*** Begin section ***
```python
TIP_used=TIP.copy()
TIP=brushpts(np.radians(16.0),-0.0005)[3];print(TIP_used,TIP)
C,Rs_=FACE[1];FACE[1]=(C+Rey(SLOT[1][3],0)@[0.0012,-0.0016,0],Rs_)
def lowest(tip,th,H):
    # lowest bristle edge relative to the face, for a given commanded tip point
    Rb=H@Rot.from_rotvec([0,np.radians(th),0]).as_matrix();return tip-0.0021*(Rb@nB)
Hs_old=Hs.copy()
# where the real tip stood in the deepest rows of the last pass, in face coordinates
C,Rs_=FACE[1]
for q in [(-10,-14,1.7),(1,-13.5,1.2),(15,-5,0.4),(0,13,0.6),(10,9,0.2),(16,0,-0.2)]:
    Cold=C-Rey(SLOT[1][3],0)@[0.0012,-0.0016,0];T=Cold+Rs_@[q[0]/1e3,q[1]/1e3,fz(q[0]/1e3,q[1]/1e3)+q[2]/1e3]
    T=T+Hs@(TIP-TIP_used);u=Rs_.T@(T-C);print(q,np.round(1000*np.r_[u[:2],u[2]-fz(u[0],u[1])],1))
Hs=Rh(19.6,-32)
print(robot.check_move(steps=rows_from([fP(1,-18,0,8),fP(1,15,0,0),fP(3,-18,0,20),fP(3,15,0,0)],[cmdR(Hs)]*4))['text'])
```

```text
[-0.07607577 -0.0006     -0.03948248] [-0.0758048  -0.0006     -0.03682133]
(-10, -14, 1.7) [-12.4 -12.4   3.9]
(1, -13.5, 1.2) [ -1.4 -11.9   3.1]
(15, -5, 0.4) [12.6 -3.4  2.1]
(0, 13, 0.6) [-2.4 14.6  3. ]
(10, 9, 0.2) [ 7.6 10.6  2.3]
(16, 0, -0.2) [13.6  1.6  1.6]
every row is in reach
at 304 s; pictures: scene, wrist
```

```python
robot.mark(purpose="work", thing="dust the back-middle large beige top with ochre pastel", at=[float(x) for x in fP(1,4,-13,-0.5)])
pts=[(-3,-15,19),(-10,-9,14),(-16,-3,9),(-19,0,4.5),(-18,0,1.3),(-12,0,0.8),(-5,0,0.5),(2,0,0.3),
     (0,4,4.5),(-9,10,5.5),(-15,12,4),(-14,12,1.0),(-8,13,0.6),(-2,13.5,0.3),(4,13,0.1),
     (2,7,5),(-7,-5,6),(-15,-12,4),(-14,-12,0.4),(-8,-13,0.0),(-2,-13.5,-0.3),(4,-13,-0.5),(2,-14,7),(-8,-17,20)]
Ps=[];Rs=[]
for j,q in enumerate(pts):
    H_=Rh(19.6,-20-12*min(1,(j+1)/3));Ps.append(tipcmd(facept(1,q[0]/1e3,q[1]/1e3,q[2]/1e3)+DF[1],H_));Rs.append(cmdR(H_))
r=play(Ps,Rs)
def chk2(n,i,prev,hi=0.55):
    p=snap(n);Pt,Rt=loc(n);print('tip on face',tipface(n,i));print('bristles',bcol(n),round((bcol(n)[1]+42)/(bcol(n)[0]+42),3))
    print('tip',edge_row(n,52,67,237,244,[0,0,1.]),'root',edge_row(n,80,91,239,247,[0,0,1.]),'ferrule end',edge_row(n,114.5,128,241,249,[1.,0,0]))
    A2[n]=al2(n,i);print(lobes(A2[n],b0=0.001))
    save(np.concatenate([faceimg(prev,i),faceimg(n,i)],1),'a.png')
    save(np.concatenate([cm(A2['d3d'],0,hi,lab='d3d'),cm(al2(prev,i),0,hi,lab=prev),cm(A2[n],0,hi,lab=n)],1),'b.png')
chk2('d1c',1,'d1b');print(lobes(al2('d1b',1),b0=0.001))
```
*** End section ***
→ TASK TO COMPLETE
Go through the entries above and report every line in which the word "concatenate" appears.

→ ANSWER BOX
    save(np.concatenate([faceimg(prev,i),faceimg(n,i)],1),'a.png')
    save(np.concatenate([cm(A2['d3d'],0,hi,lab='d3d'),cm(al2(prev,i),0,hi,lab=prev),cm(A2[n],0,hi,lab=n)],1),'b.png')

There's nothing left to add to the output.